Rune Berlatih Bersama Agassi Menjelang Mubadala Citi DC Open
Jakarta (BERITA HARIAN ONLINE) – Dimulai dari pesan singkat dan dilanjutkan dengan percakapan telepon, petenis peringkat delapan dunia Holger Rune menjalani sesi latihan selama tiga hari di Washington D.C. dengan mantan petenis nomor satu dunia, Andre Agassi, sebelum ajang Mubadala Citi DC Open digelar.
Rune berupaya menemukan momentum menjelang musim panas di AS di lapangan keras yang penting, dan ia menghubungi Agassi untuk meningkatkan permainannya di lokasi yang sama di mana juara US Open dua kali itu meraih lima dari 60 gelarnya.
“Sangat menyenangkan. Kami telah berkomunikasi untuk beberapa waktu dan kami menghabiskan beberapa hari bersama di Washington, di mana dia membantu saya dengan berbagai hal dan memberikan sudut pandangnya,” ujar petenis asal Denmark itu, dikutip dari ATP, Senin.
“Ini benar-benar mengesankan. Dia orang yang sangat bijak. Saya belum pernah bertemu seseorang yang memiliki pandangan terhadap permainan seperti dia.”
Rune menuturkan bahwa meskipun kerja sama mereka singkat, pengaruh Agassi tetap membuatnya lebih kuat.
“Dia memiliki performa yang luar biasa dan saya juga tampil cukup baik, dan dia memberikan beberapa saran tentang bagaimana saya bisa sedikit lebih baik, serta dalam permainan secara umum,” ungkap Rune.
“Masa kerjanya memang singkat, tetapi dia memberikan wawasan tentang bagaimana dia melihat saya di masa depan, bagaimana dia memandang saya saat ini, dan tentu saja ada banyak hal yang perlu ditingkatkan. Dia membantu saya untuk lebih fokus pada hal-hal yang tepat, bersama pelatih saya, Lars (Christensen). Sangat menyenangkan bisa menghabiskan beberapa hari bersamanya.”
“Saya sudah sering menontonnya di YouTube dan gaya serta cara bermainnya benar-benar luar biasa. Kariernya berbicara untuk dirinya sendiri,” kata petenis berusia 22 tahun itu.
Ketika ditanya apakah ada kemungkinan bekerja sama lagi dengan Agassi di masa depan, mantan pemain peringkat empat dunia itu menjawab, “Dia orang yang luar biasa, jadi tentu saya tertarik.”
Rune kini berada di posisi ke-13 dalam ATP Live Race to Turin setelah mencatatkan rekor 22-14 di Wimbledon.

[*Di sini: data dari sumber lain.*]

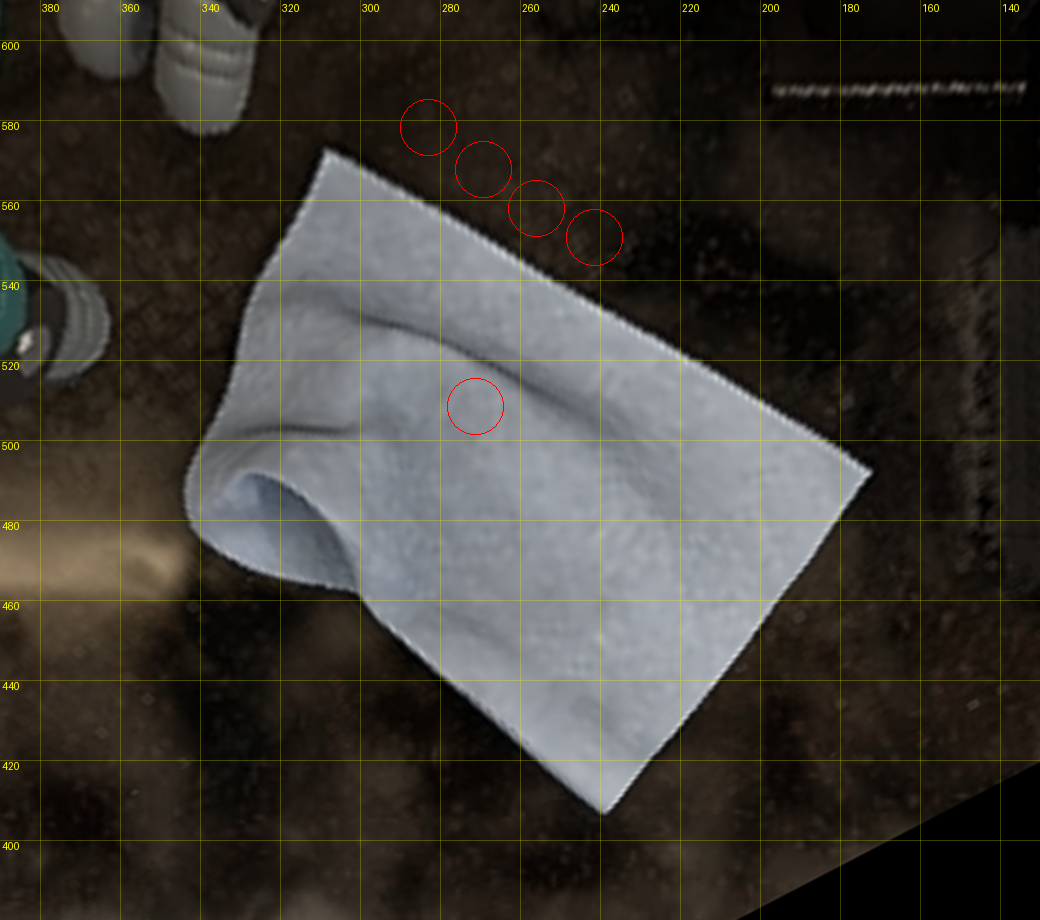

Dia berhasil mengalahkan Carlos Alcaraz untuk memenangkan gelar ATP 500 di Barcelona dan mencapai final ATP Masters 1000 di Indian Wells (kalah dari Jack Draper).
Namun, dia juga mengalami enam kekalahan di putaran awal musim ini, termasuk pada penampilan terakhirnya di Wimbledon, di mana dia kalah dalam lima set melawan Nicolas Jarry.
“Saya mengalami tahun yang cukup fluktuatif. Ada minggu-minggu yang bagus, ada juga yang kurang baik, dan itulah yang sedang saya coba ubah,” kata Rune.
“Saya bersyukur bisa berada di Washington untuk memulai tur AS lebih awal, mendapatkan pertandingan dan ritme yang tepat, dan semoga memberikan dampak positif.”
“Saya sudah memikirkan Turin dengan minggu-minggu penting yang akan datang. Ini adalah kesempatan emas bagi saya karena tidak banyak poin yang perlu dipertahankan,” tambah petenis yang memiliki rekor karier 161-99 tersebut, menurut indeks kemenangan/kekalahan ATP.
Rune telah membagi empat pertemuan head to head dengan Alcaraz dan memenangkan dua dari lima pertemuan dengan Jannik Sinner, namun ia tetap melihat kedua pemain dominan itu berbagi tujuh gelar Grand Slam terakhir, sementara ia belum pernah bertanding di final turnamen major.
“Saat ini jelas ada celah,” ujar Rune.
“Tentu ada pemain, termasuk saya, yang bisa mengalahkan mereka. Tetapi intinya adalah bisa bertanding melawan mereka di final Grand Slam dan final Masters 1000, dan saya pikir masih ada ruang untuk satu pemain lagi.”
Rune memenangkan Paris Masters pada 2022 ketika ia mengalahkan lima petenis Top 10, prestasi yang membuatnya lolos ke ATP Finals. Sejak saat itu, ia menambah dua gelar, yaitu di Munich pada 2023 dan Barcelona tahun ini.
Rune akan memulai kiprahnya di Washington melawan petenis Prancis Alexandre Muller atau seorang pemain kualifikasi.